I have thank you’s to write and Kandahar posts to get done.  Boxes to ship, belated Christmas gifts to send that my holidays or life wouldn’t give me enough time or space to get out.  Paperwork needing attention, flowers to plant, ferns to re pot, cookies to bake, good deeds that need finishing touches done to them.  Lab tests and doctor appointments to make, laundry to fold, errands to run, and a ton of other things that honestly require and deserve my attention.

And yet I feel stuck.

Stunned.

The wound at this moment is deep.

The unanswered questions not ones that will keep.

Betrayal has no justification or spin that can make it better.

First tears.

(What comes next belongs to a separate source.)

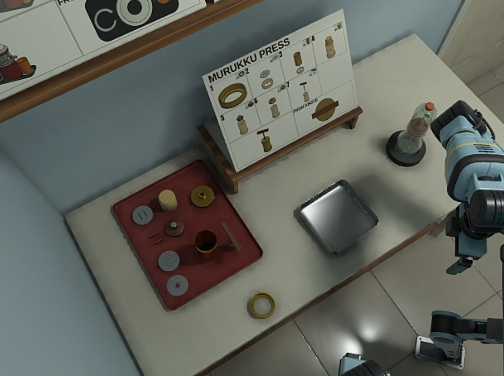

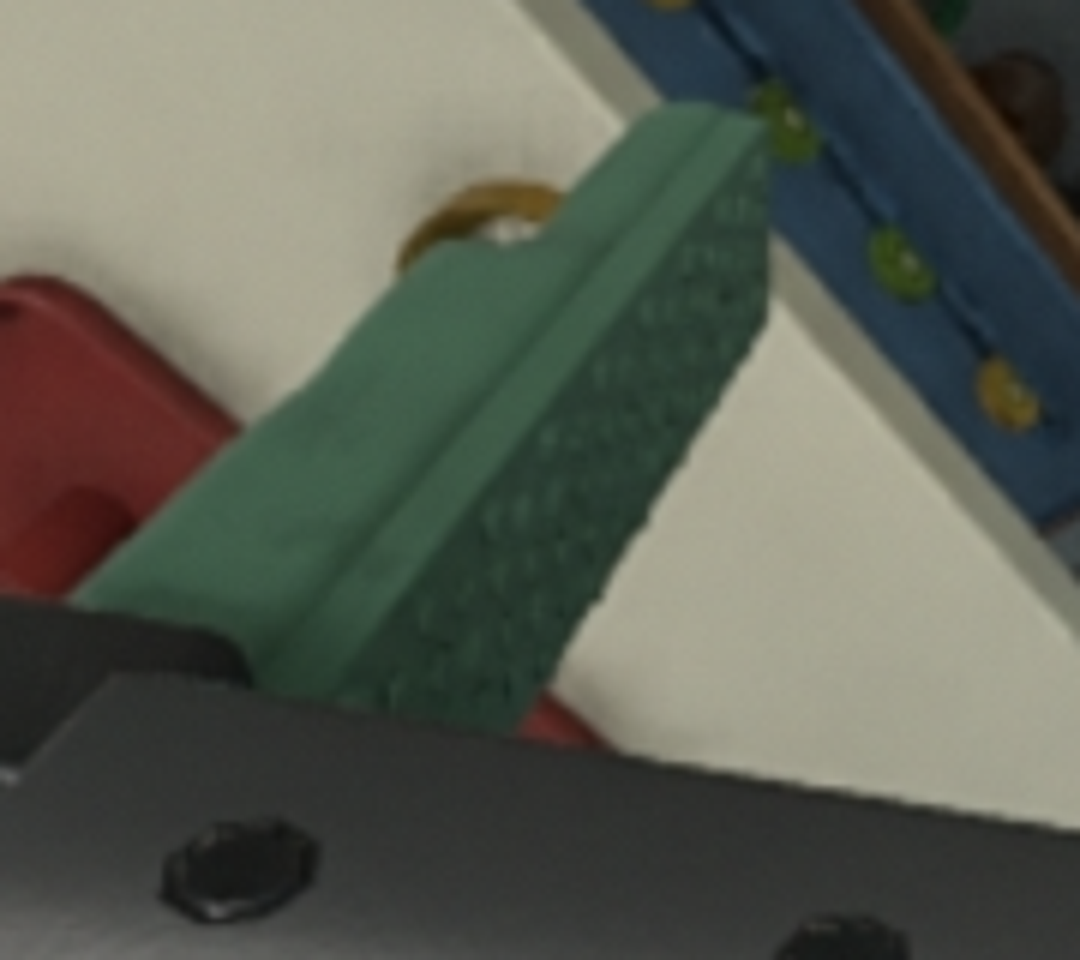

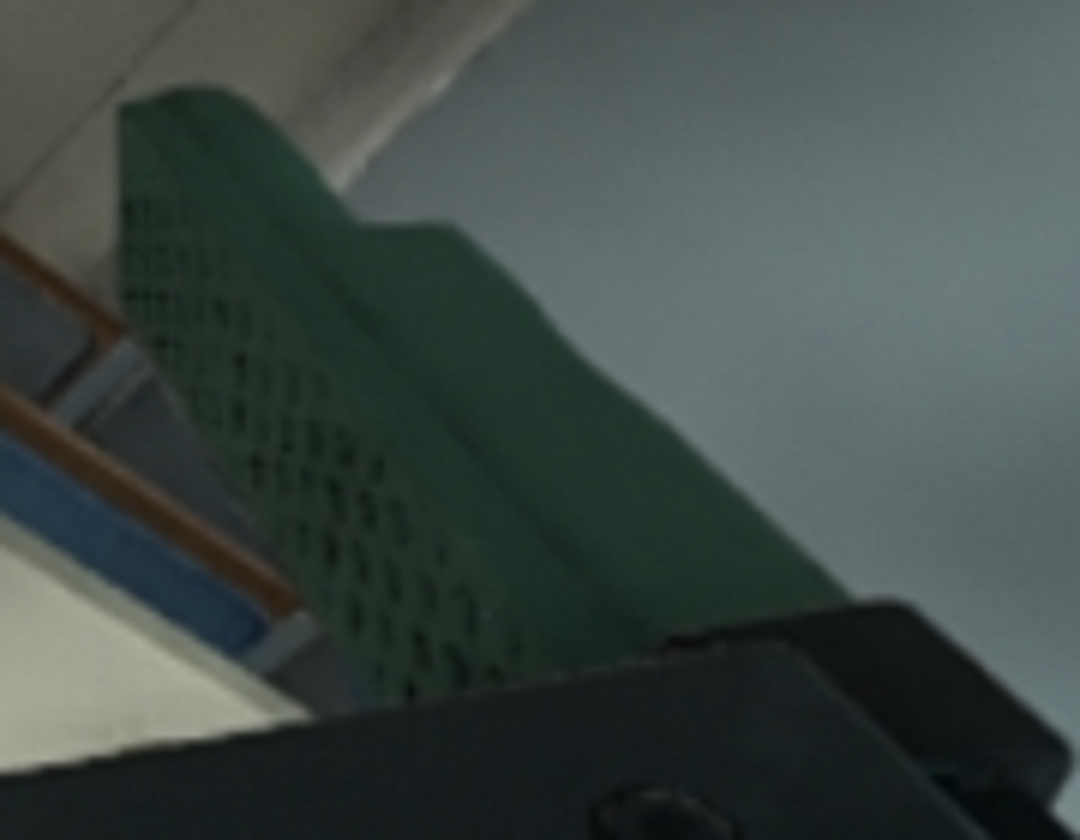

Then anger.

Now a quiet silence folds around me while I try and find my way to forgiveness.

I don’t understand dishonesty at this level.  It’s just too hard to comprehend.

I’m all cried out.

I know this will pass … and that it is a process of healing when first discovering deceit.

But for now … I am stuck … and this feeling of sadness isn’t where I want to be.

It’s only the 16th of the new year and I’ve dealt with two deaths and major deceit.  I’m feeling a little exhausted with all that life has dished out at the moment …

I’ll find my way past this, but for now, for tonight, I feel very … lost.

(and I’ll certainly be happier when my blog doesn’t look so dreary & my head has moved past this space … this sucks … but at least I know it’s real and not another form of fabrication.)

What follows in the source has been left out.